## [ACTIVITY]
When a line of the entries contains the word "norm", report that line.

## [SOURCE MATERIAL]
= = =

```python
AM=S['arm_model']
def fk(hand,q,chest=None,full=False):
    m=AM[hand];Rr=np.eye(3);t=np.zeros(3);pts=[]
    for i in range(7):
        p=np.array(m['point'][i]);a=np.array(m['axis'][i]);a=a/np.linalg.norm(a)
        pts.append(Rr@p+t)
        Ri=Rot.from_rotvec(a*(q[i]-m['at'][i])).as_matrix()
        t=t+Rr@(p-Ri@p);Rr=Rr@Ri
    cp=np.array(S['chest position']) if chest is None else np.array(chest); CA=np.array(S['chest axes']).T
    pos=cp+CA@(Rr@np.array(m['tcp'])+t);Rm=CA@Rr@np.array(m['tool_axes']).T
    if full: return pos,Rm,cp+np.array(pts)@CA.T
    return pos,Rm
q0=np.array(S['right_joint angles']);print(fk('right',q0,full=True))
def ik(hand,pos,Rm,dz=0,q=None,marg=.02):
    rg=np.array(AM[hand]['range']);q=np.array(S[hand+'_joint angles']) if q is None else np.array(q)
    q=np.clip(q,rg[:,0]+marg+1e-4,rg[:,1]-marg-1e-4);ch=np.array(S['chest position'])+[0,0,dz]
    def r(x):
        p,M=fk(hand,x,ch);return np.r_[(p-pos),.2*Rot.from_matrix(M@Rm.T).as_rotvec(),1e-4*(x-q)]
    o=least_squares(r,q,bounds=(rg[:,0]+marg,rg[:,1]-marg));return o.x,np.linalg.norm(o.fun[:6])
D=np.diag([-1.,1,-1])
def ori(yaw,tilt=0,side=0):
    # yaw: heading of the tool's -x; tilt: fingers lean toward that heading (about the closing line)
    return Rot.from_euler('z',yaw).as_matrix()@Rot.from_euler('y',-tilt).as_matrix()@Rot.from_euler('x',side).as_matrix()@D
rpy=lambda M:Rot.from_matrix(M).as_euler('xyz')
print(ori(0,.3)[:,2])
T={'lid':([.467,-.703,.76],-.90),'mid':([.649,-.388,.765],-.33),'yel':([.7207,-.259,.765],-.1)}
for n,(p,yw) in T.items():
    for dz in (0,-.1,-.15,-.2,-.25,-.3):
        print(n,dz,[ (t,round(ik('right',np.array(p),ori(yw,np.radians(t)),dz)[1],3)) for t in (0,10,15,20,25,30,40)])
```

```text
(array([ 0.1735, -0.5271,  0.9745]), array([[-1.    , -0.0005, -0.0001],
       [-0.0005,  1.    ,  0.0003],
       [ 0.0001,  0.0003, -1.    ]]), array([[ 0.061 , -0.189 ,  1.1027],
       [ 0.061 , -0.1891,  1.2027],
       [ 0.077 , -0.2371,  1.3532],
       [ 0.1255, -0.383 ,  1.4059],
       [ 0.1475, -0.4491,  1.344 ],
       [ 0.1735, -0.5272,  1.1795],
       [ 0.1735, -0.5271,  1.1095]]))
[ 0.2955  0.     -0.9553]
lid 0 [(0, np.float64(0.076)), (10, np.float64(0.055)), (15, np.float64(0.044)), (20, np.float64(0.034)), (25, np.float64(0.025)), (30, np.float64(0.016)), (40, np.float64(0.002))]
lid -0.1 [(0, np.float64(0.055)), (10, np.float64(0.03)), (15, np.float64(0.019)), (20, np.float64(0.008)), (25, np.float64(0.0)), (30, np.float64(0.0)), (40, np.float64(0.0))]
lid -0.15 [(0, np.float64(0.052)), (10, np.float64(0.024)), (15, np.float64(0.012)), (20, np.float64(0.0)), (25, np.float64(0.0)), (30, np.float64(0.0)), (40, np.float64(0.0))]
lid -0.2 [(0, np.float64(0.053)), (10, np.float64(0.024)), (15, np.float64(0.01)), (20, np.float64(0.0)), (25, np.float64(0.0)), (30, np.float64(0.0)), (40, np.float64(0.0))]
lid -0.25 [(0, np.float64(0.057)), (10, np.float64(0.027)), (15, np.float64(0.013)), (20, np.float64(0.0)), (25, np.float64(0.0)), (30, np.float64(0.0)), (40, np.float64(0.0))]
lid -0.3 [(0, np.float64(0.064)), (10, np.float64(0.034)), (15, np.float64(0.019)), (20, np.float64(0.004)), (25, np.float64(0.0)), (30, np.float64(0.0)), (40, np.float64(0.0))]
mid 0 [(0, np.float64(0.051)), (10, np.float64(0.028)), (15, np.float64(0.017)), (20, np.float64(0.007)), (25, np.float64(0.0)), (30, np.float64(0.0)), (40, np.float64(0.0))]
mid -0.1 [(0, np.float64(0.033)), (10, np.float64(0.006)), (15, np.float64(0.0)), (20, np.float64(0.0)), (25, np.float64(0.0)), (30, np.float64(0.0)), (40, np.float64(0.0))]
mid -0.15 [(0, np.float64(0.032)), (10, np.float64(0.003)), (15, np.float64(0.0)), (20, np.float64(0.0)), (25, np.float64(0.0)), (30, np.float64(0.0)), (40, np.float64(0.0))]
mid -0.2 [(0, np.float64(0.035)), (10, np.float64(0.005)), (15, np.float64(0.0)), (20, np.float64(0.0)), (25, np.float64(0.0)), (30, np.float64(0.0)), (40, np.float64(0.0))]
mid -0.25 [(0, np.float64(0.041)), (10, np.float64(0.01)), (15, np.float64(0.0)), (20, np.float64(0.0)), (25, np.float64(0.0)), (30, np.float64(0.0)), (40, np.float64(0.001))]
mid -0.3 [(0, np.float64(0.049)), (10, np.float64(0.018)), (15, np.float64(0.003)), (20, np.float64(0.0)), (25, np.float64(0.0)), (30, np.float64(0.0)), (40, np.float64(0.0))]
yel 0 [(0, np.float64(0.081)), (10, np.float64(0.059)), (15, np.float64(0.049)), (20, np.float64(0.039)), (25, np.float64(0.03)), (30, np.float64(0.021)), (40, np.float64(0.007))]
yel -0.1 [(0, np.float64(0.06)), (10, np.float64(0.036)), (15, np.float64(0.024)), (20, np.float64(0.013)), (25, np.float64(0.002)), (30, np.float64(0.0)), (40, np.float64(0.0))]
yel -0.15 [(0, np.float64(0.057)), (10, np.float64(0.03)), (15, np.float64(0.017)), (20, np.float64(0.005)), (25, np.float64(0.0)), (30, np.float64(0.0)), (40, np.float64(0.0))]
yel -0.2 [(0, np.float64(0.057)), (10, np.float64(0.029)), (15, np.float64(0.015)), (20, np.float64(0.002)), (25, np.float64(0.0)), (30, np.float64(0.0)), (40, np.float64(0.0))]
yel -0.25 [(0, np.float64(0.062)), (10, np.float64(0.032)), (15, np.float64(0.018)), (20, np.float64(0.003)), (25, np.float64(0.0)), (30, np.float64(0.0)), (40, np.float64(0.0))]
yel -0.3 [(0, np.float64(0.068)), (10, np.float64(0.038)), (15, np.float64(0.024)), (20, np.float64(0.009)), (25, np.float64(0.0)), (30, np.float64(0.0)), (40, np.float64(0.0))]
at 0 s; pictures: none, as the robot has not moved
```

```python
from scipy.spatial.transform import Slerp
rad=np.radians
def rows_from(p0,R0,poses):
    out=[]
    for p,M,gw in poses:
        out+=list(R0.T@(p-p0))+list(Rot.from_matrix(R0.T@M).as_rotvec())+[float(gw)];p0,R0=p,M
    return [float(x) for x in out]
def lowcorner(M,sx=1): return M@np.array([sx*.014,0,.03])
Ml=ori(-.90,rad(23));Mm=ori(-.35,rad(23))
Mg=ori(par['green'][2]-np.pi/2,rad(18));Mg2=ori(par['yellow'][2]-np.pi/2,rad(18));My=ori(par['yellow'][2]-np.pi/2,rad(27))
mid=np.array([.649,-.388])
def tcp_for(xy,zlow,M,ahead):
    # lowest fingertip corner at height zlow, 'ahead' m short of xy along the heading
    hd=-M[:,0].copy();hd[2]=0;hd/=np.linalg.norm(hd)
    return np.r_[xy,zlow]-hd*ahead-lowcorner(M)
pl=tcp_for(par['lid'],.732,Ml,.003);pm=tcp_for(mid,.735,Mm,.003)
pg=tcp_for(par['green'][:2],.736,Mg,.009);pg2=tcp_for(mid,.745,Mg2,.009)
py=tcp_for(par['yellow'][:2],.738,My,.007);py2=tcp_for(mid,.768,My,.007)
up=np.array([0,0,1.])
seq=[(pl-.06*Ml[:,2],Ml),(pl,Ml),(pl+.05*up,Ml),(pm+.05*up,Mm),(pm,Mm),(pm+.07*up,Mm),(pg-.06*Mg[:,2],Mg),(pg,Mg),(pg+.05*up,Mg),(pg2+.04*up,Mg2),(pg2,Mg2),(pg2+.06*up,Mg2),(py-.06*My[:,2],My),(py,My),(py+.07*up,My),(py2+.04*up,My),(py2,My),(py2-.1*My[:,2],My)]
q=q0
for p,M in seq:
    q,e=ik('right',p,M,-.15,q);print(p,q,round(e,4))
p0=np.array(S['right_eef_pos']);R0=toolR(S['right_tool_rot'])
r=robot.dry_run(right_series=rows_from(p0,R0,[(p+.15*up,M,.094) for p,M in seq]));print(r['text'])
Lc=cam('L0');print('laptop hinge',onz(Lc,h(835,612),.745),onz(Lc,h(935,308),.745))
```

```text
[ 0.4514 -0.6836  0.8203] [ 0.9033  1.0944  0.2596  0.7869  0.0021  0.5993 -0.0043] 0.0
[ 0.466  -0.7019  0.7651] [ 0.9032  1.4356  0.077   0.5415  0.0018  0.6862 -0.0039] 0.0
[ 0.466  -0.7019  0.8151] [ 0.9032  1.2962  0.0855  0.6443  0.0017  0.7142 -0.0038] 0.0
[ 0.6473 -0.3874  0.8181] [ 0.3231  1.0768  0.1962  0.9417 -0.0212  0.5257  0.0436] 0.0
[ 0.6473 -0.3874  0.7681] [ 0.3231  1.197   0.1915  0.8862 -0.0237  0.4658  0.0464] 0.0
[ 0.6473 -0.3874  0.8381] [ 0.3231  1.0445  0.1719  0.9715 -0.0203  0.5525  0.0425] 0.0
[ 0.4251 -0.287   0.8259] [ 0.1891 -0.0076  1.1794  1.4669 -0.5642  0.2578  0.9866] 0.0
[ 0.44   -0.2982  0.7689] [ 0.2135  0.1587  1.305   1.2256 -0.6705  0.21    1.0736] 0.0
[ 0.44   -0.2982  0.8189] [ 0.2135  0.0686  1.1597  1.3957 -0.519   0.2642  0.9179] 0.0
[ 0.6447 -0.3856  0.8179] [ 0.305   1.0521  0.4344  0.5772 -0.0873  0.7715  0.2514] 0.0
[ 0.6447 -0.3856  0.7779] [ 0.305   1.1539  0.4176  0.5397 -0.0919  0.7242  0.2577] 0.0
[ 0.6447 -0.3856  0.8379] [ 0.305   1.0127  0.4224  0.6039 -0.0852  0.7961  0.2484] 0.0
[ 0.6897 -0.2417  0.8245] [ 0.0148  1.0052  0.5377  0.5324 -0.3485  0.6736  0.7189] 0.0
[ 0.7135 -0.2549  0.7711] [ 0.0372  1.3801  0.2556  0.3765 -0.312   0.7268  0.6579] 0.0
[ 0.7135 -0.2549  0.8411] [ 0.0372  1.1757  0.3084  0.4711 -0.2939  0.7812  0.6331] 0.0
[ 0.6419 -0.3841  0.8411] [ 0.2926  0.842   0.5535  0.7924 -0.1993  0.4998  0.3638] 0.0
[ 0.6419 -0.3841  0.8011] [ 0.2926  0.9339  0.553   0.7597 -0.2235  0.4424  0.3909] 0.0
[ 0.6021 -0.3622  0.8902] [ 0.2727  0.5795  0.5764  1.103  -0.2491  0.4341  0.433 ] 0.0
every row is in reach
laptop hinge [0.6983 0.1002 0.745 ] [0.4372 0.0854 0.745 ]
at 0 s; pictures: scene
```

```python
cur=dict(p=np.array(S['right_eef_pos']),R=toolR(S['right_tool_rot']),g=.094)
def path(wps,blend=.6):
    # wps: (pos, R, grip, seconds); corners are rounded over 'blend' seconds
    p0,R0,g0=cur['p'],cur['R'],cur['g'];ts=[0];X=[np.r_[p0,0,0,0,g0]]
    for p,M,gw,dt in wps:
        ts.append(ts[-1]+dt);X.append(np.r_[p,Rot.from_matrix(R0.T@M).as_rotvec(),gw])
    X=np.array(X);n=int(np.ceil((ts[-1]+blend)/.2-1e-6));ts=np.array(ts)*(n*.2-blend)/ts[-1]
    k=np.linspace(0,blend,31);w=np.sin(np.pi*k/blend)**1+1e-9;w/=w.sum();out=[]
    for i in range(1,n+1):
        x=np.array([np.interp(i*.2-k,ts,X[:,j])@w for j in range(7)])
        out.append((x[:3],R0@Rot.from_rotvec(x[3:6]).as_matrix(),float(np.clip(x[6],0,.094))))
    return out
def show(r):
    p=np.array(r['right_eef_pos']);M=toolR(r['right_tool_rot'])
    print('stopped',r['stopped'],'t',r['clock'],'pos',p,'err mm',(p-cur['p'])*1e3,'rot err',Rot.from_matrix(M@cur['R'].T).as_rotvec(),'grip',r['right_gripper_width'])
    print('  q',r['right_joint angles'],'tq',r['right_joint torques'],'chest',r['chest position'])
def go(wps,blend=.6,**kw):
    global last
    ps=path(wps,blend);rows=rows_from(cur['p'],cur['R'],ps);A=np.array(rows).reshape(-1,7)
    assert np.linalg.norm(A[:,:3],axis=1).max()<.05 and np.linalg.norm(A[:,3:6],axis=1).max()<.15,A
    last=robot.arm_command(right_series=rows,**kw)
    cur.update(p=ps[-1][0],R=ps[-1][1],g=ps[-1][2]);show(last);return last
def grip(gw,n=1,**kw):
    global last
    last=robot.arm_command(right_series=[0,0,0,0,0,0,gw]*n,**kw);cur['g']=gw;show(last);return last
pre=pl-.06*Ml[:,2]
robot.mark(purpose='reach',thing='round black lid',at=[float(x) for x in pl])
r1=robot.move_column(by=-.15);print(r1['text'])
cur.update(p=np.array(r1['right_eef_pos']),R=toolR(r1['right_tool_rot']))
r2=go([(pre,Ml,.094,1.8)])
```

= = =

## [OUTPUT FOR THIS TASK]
        p=np.array(m['point'][i]);a=np.array(m['axis'][i]);a=a/np.linalg.norm(a)
    o=least_squares(r,q,bounds=(rg[:,0]+marg,rg[:,1]-marg));return o.x,np.linalg.norm(o.fun[:6])
    hd=-M[:,0].copy();hd[2]=0;hd/=np.linalg.norm(hd)
    assert np.linalg.norm(A[:,:3],axis=1).max()<.05 and np.linalg.norm(A[:,3:6],axis=1).max()<.15,A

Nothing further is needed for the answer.